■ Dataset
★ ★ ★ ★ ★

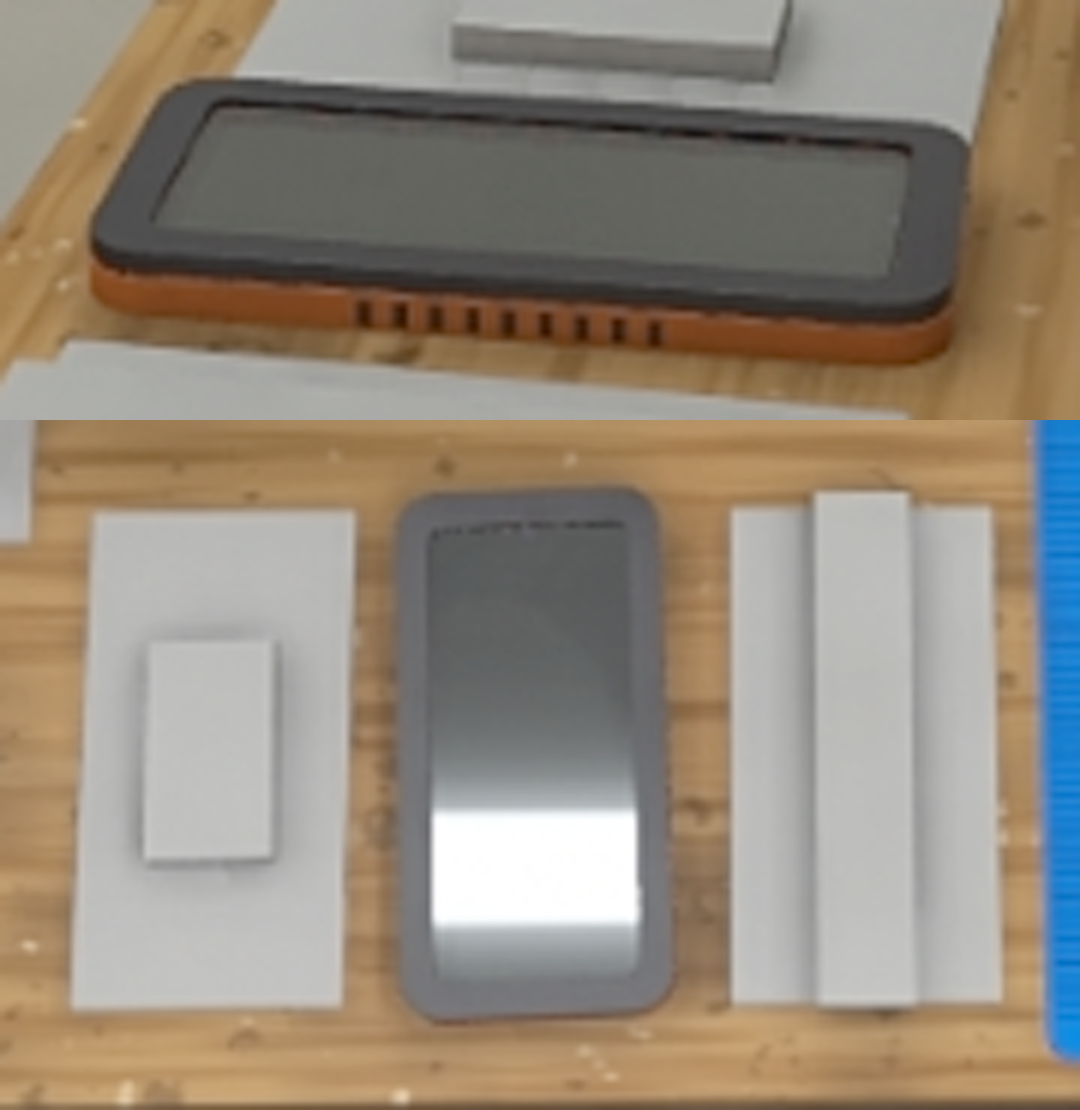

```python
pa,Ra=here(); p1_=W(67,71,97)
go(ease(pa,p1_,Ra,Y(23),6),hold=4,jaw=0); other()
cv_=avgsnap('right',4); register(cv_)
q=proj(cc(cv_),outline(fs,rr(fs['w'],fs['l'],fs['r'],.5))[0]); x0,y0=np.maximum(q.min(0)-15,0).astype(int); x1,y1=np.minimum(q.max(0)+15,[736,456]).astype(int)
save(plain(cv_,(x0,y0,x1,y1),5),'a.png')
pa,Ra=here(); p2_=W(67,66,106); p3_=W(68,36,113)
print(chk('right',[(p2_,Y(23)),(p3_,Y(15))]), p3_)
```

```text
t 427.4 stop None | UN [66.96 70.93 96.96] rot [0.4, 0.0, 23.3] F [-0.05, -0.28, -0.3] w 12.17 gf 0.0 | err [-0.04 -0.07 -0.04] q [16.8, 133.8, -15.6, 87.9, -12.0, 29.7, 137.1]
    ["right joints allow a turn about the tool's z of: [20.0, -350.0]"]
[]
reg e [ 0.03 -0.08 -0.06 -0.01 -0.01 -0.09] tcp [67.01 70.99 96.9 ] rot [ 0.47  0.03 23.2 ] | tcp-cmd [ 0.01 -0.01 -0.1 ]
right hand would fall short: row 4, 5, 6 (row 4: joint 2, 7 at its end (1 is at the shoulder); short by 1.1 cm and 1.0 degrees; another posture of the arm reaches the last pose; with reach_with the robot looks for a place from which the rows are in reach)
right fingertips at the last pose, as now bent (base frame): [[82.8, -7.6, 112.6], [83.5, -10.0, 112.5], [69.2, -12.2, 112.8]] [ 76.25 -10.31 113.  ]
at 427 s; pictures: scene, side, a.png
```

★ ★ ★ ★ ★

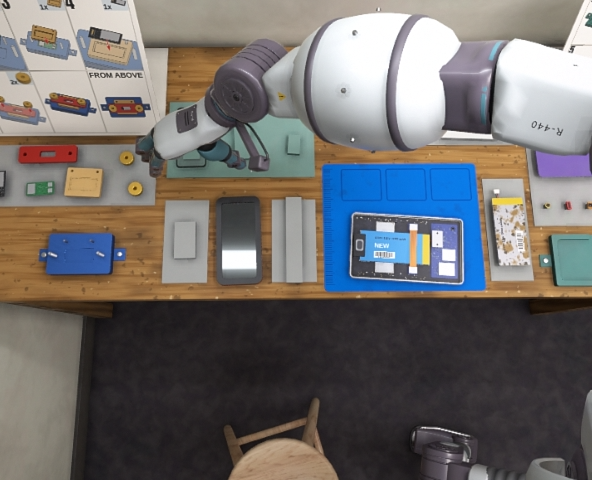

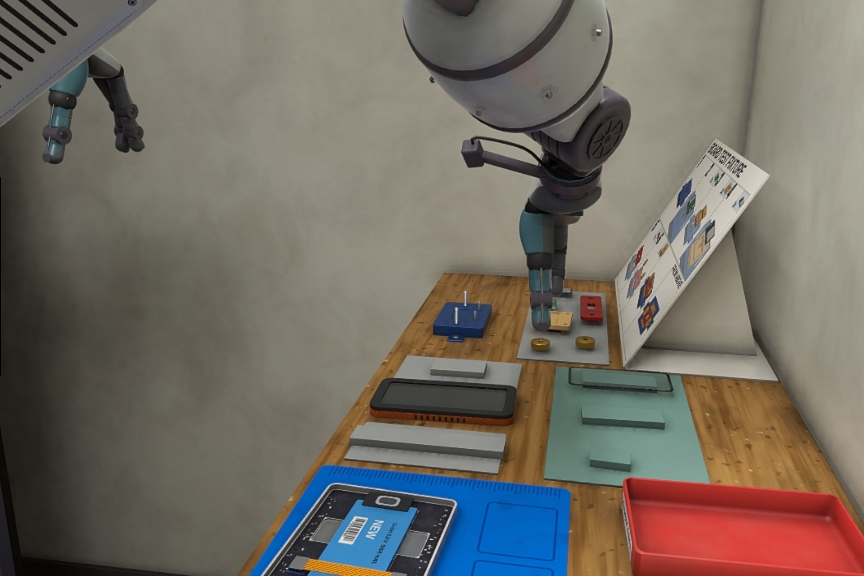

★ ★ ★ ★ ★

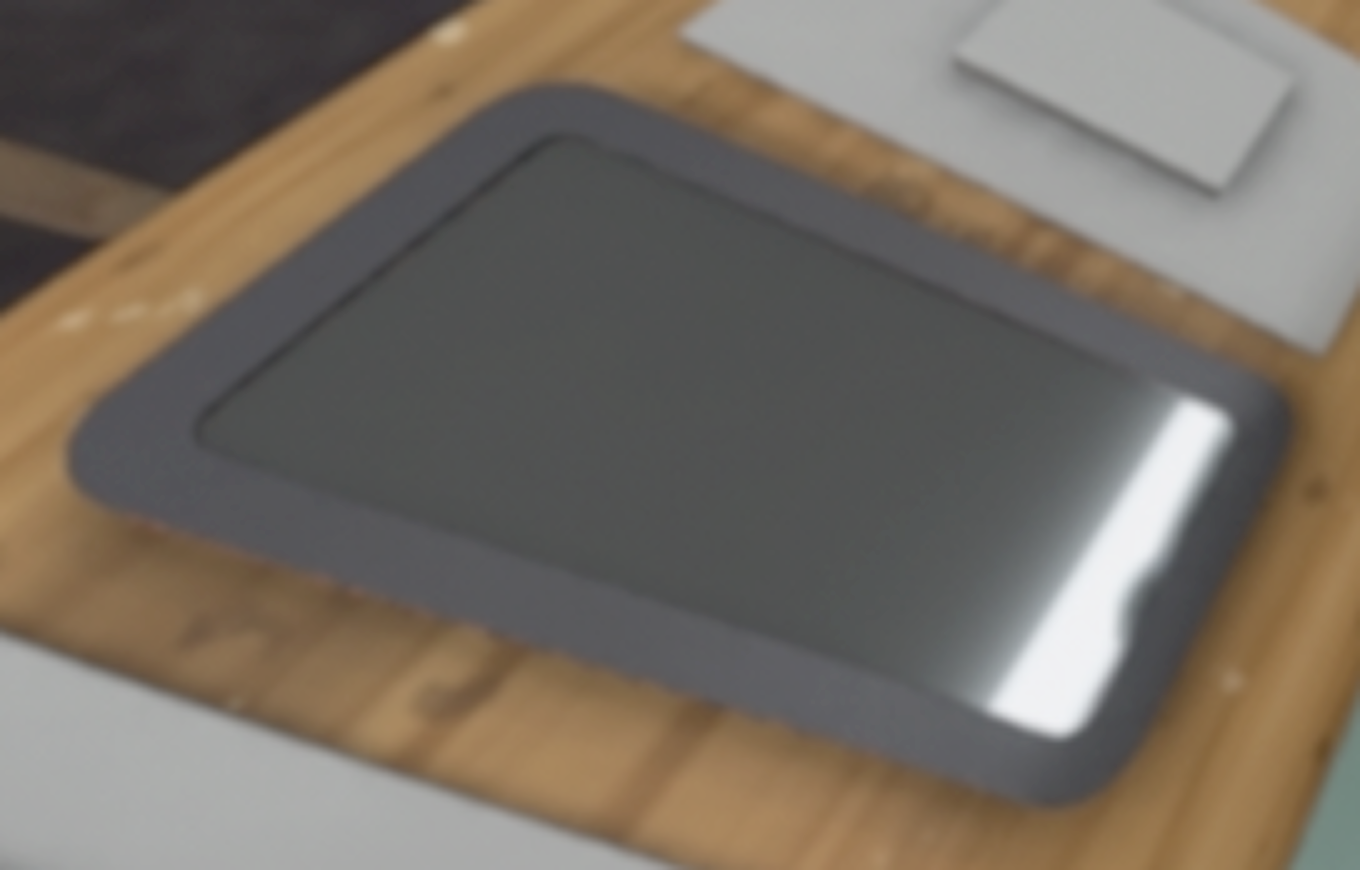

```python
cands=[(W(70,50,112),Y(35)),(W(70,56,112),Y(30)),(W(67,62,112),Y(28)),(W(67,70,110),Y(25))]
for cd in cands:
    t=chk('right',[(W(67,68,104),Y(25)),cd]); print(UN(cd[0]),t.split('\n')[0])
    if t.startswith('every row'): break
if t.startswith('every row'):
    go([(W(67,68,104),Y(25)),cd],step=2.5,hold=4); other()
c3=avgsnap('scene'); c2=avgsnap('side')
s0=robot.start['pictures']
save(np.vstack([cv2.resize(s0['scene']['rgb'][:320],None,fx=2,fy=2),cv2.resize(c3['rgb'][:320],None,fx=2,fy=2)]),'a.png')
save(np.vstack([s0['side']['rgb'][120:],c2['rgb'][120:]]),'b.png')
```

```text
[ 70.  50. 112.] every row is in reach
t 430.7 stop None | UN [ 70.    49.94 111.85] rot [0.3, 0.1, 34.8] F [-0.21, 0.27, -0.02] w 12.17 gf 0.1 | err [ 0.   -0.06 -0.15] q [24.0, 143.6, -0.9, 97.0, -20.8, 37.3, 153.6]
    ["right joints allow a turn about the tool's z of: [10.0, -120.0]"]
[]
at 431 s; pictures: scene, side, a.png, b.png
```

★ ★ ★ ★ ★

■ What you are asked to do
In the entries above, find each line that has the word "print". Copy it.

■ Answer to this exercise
print(chk('right',[(p2_,Y(23)),(p3_,Y(15))]), p3_)
    t=chk('right',[(W(67,68,104),Y(25)),cd]); print(UN(cd[0]),t.split('\n')[0])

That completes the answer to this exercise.